Coal-Gasification Technology Introduced In China

October 3rd, 2009

Could this new technology lead the way to a new and cleaner coal? Here’s Technology Review’s article about this.

The industrial boomtown of Dongguan in southeast China’s Pearl River Delta could soon host one of the country’s most sophisticated power plants, one that uses an unconventional coal-gasification technology to make the dirtiest coal behave like clean-burning natural gas. Its developers, Atlanta-based utility Southern Company and Houston-based engineering firmKBR, announced the licensing deal with Dongguan Power and Chemical Company this month.

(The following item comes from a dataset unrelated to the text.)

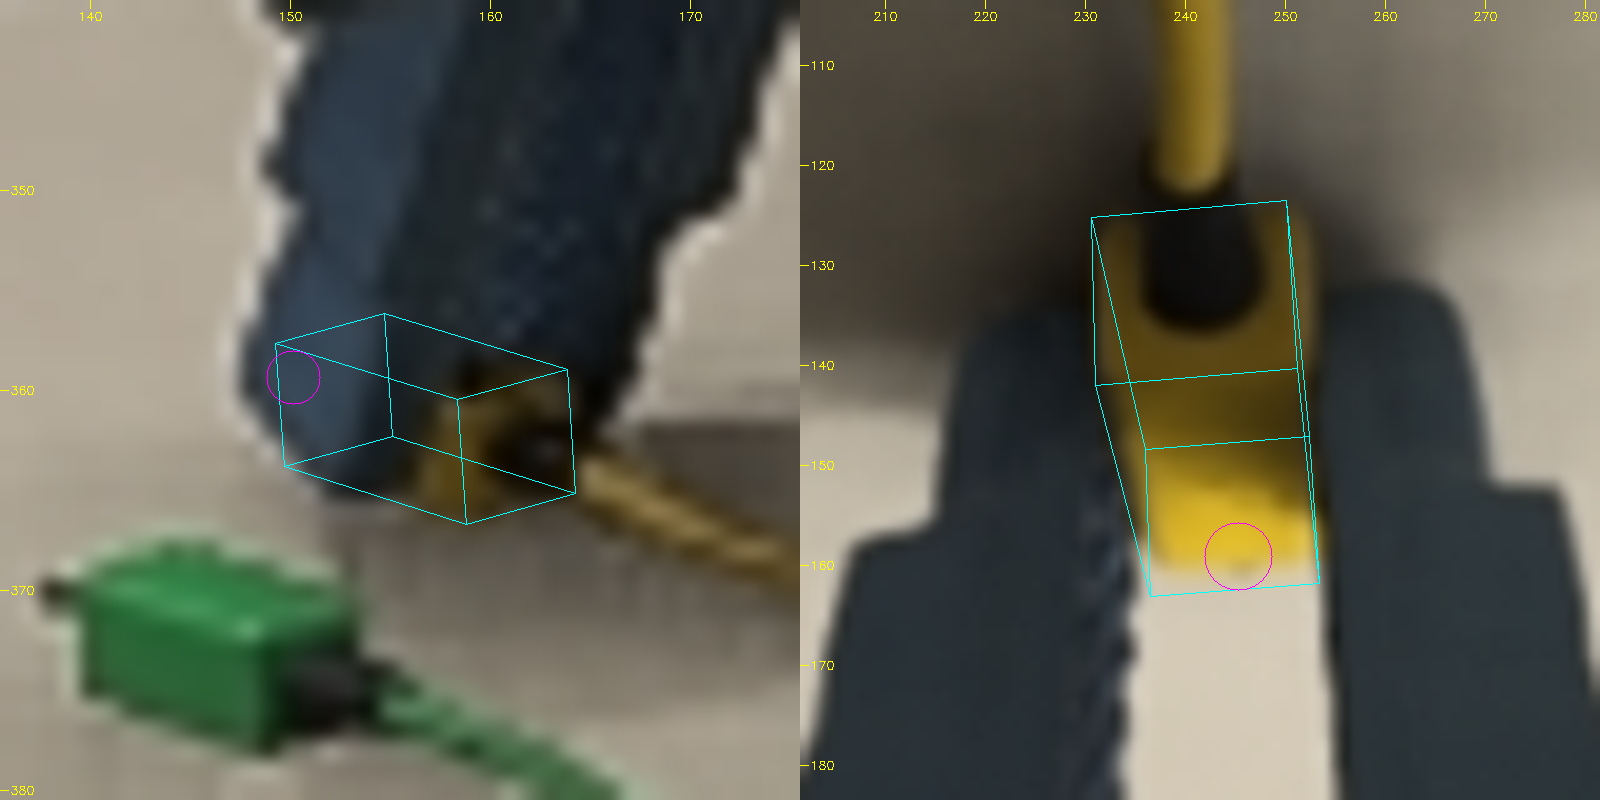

Dongguan Power plans to implement the gasification scheme at an existing 120-megawatt natural-gas-fired power plant, turning it into an integrated gasification combined cycle (IGCC) plant that uses cheap, moisture-laden lignite coal. The retrofit should be operating in 2011. That will provide its developers with a demonstration to determine whether technology will work in larger IGCC plants and whether it is a process suitable to integrate carbon capture and storage technology, according to John Thompson, director of the Coal Transition Program for the Clean Air Task Force, a nonprofit environmental consulting firm based in Boston. “They want to show that this works,” says Thompson.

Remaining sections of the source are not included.